The more last season recedes into the rear-view mirror, the more the glaring inadequacies of the playing staff hove into view. An intricate style that relies on concentration, fitness, and giving your all for the cause is unlikely to be executed best by a tired, injury-prone group with one foot out the door.

The last Manchester City assistant to take over in a big chair was, of course, Mikel Arteta. To outsiders, Arteta mostly comes across like a lego-headed weirdo, but he is exactly the sort of person you want in your corner. He has been able to recreate a Guardiola-like style with the emotion and energy turned back on. That’s exactly what we want with Maresca: someone to embrace the club, lead us into battle, and reconnect with the Leicester spirit.

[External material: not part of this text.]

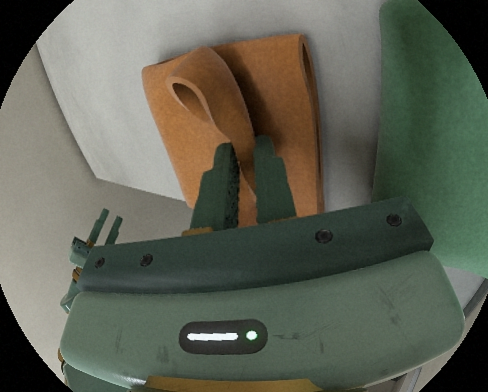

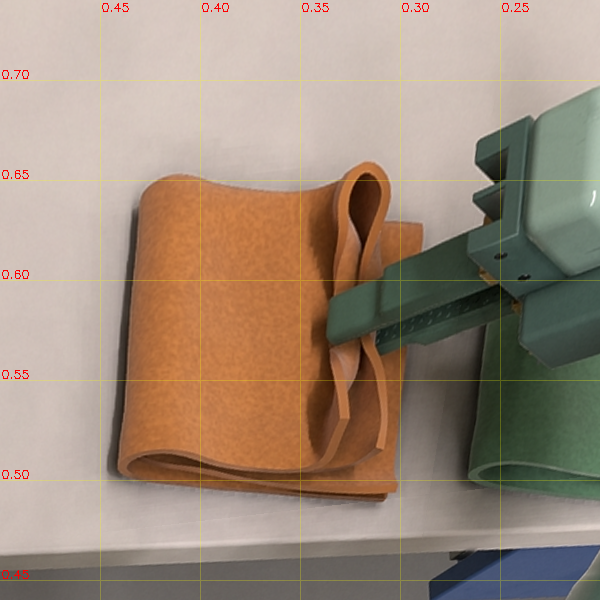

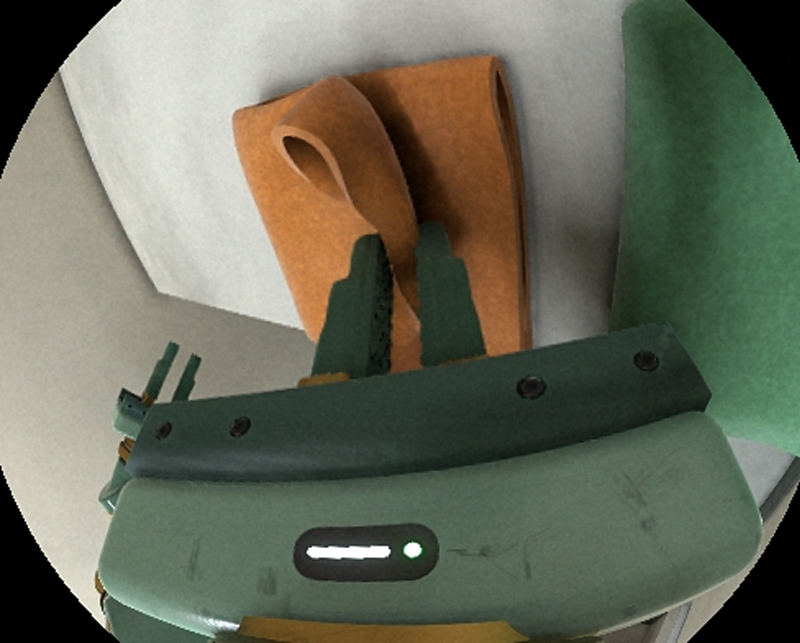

We have to be aiming for this appointment to not only take us back to the Premier League but back to the top half. To do that, you have to play a certain style. The Rodgers Way. The Guardiola Way. Perhaps now the Leicester Way as well. That’s true even in the Championship; while Luton and Coventry made the playoff final with a tactical plan that does the word ‘direct’ a disservice, Vincent Kompany’s Burnley won the title with 100 points and have a much greater chance of success next season.

Similarly, the manager has to fit into the overall long-term plan at the club. He has to marry up with your recruitment. If your success is based on identifying young, technical players then he has to be able to use them properly. There’s no point hiring a head of recruitment to sign players for one style of play and picking a manager to do something completely different.

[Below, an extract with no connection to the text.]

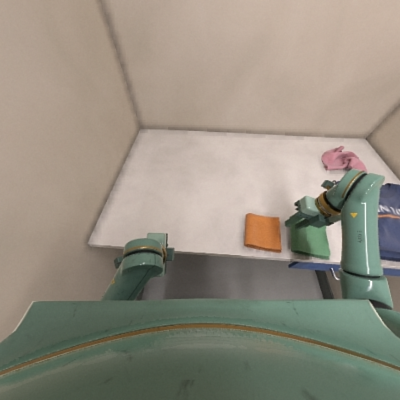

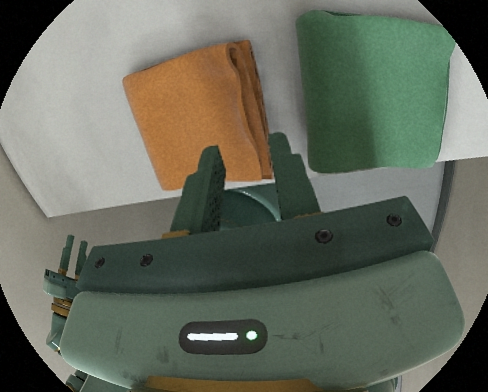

The Martyn Glover regime signed Harry Souttar and Victor Kristiansen in January. Those two players were brought in to add physicality, yes, but also to bring ball-playing from the back and attacking width on the left. It would be strange to then appoint Smith, for example, who seemed to have little intention of using either. Some of the other summer links: Tom Cairney and Ilias Chair in particular, are technically good, attacking players to suit a certain style of play.

A lot of us have spent weeks fuming impotently at the lack of action from the top. No new manager for weeks, no new signings, no inquiry. But it is possible to see a plan at work here. Waiting for Manchester City’s season to finish because you viewed one of their staff as the right man for the job makes perfect sense.

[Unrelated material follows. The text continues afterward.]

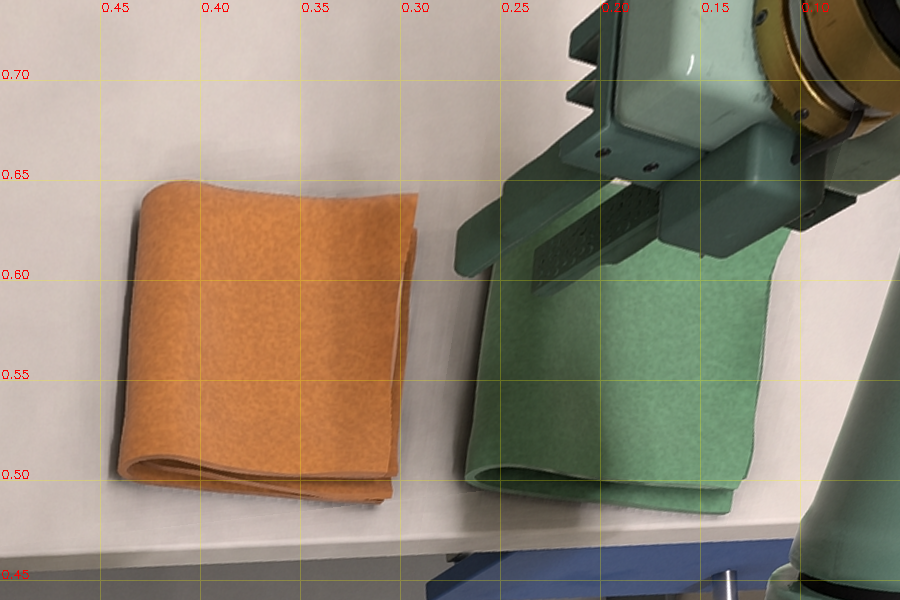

Then there’s the fact that many of the online critiques of Scott Parker, seemingly the other main candidate for the job, make him sound like a sort of budget Rodgers. His sides dominating possession and forgetting to have a shot on target. That at least speaks to a coherence in the search that seemed to be lacking at first.

Maresca is a gamble, that much is obvious. This is a man with virtually no managerial experience, and what he has had isn’t great. But it’s an appointment that matches the identity of the modern Leicester, the one that reached the Champions League and has identified and developed top talent from around the world. It’s one designed with Premier League success in mind, not just the immediacy of a Championship return. And it’s the first positive thing to happen to the club in more than a year.